1. The court below obviously erred in taking the case from the jury by directing a verdict for the plaintiff. The written receipt, at its least effect, was a clear, definite, and solemn admission by its maker that the amount of the debt had been paid. While it is undoubted law that a mere receipt is possible of explanation, or even of denial, by parol, it yet stands as a declaration against interest most unlikely to be made unless true, and not to be lightly brushed aside. 2 Jones, Ev. § 503; Fuller v.

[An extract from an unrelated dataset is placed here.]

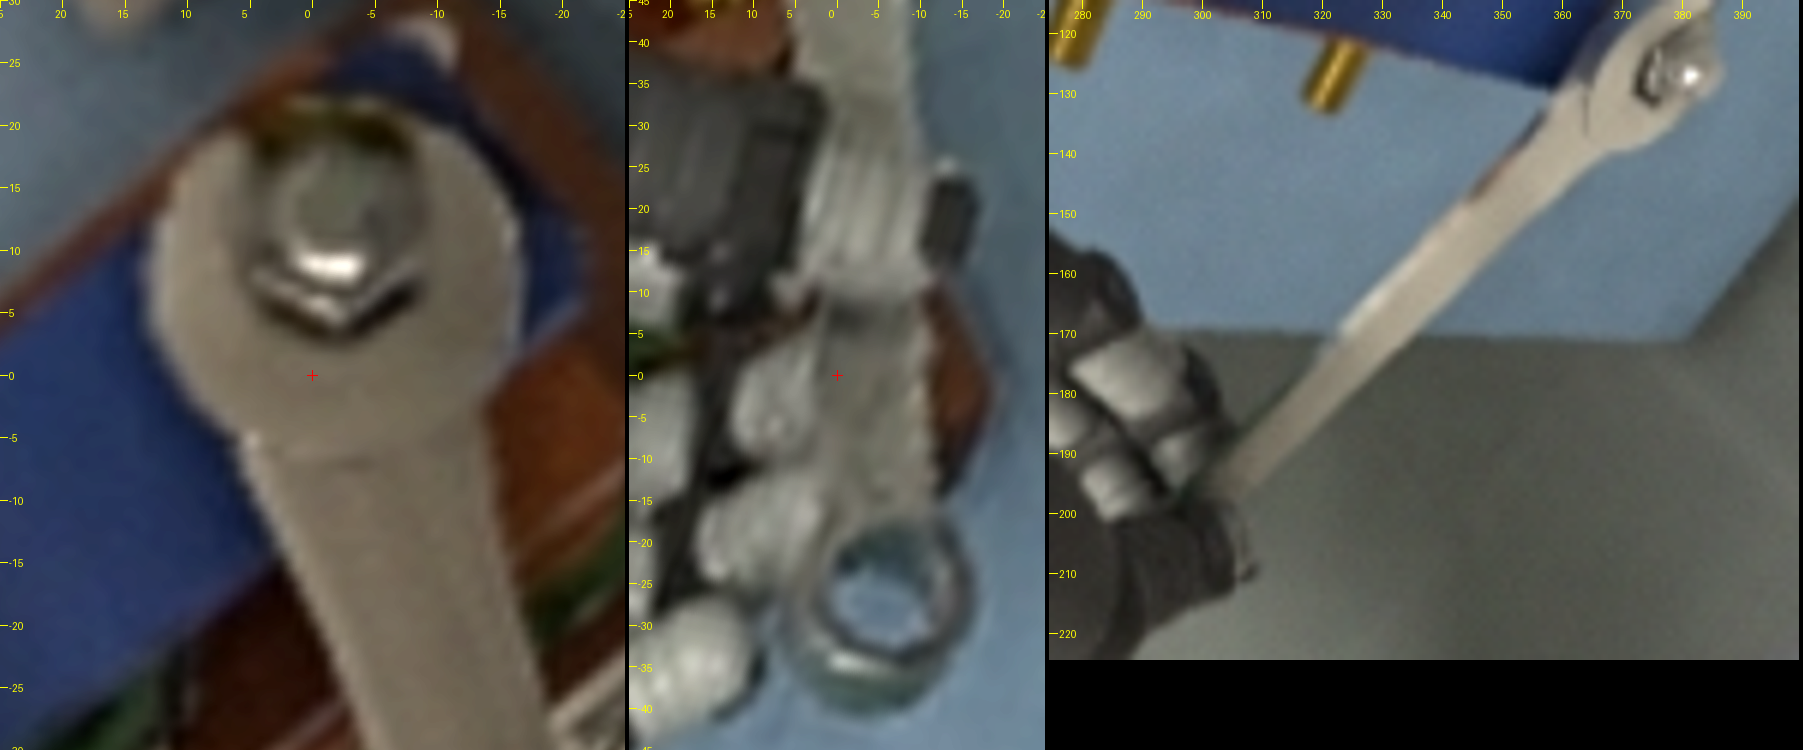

Crittenden, 9 Conn. 401. It stood so in this case, and, although several witnesses testified to the contrary in their own interest, the jury, as in*23telligent men, might well have believed that plaintiff’s written declaration, given while both parties were alive, and allowed to be retained by the alleged debtor, was rather to be believed than the self-profiting testimony of those witnesses who had preserved silence for years and until death had closed the only mouth which could speak against them. The question should have been submitted to them. Lewis v. Prien, 98 Wis. 87, 89; Thompson v. Brennan, 104 Wis. 564, 568. For this error there must be reversal and new trial, in view of which other questions likely to arise thereon must be decided.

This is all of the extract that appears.